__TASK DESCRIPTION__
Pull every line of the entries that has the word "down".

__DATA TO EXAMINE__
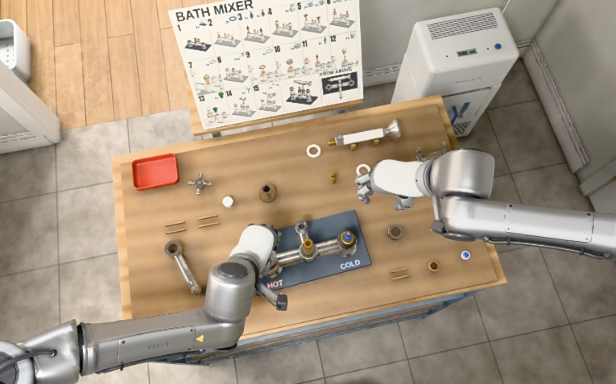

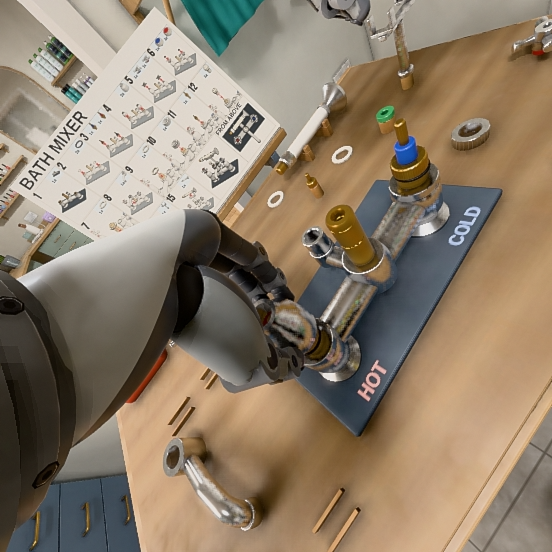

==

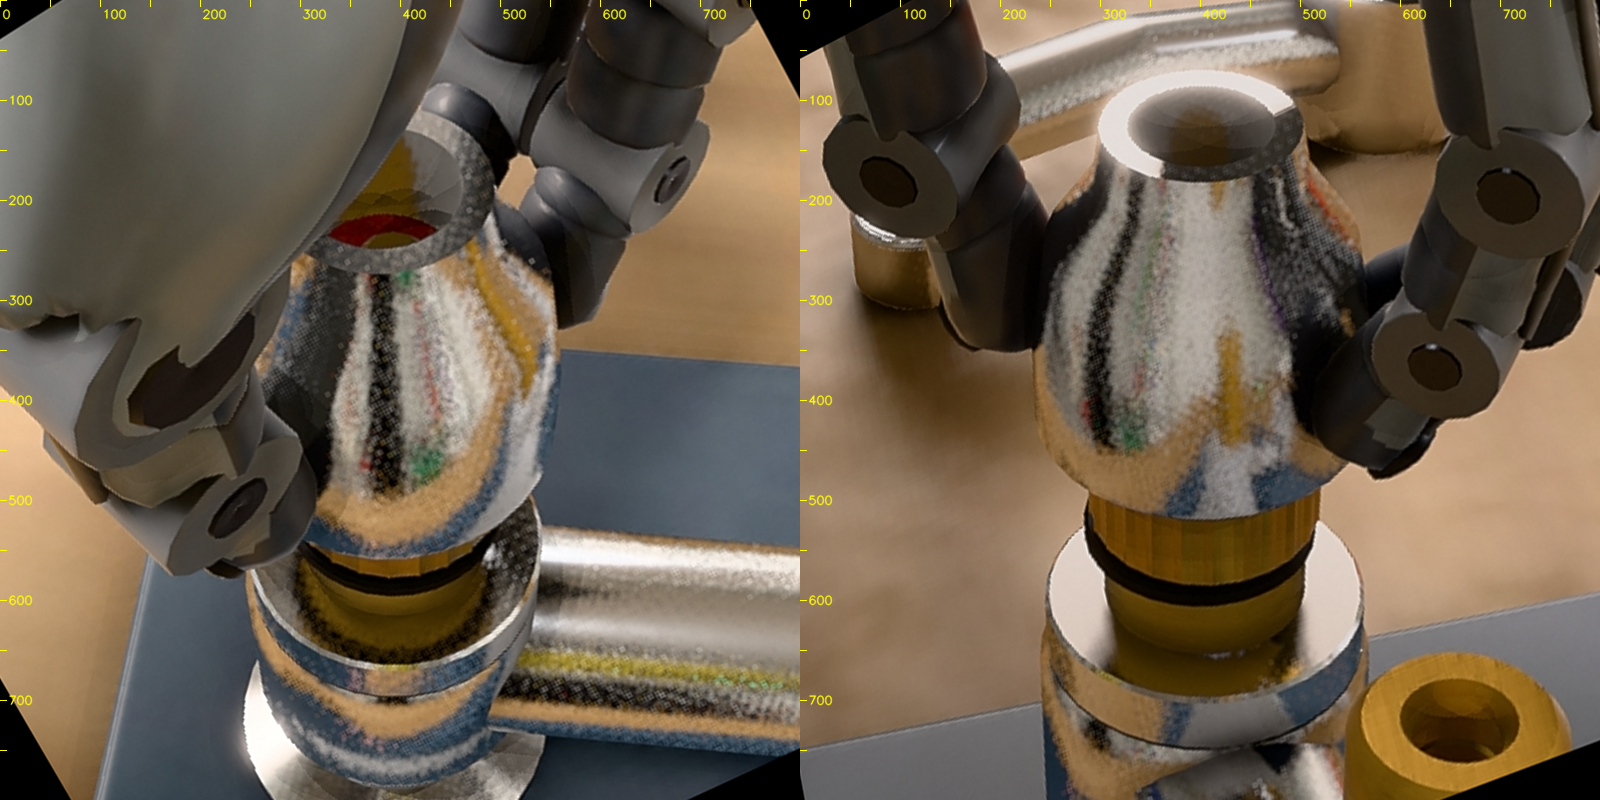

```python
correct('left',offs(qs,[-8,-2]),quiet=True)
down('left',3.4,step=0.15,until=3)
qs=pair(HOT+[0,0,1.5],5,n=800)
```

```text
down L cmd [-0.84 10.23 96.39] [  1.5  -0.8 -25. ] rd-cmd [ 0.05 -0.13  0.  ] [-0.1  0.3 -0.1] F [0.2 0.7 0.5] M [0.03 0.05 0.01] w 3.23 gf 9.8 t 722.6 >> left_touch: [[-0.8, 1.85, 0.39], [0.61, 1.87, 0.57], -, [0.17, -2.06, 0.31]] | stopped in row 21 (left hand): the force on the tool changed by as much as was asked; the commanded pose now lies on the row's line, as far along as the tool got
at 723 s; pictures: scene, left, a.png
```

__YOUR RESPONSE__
down('left',3.4,step=0.15,until=3)
down L cmd [-0.84 10.23 96.39] [  1.5  -0.8 -25. ] rd-cmd [ 0.05 -0.13  0.  ] [-0.1  0.3 -0.1] F [0.2 0.7 0.5] M [0.03 0.05 0.01] w 3.23 gf 9.8 t 722.6 >> left_touch: [[-0.8, 1.85, 0.39], [0.61, 1.87, 0.57], -, [0.17, -2.06, 0.31]] | stopped in row 21 (left hand): the force on the tool changed by as much as was asked; the commanded pose now lies on the row's line, as far along as the tool got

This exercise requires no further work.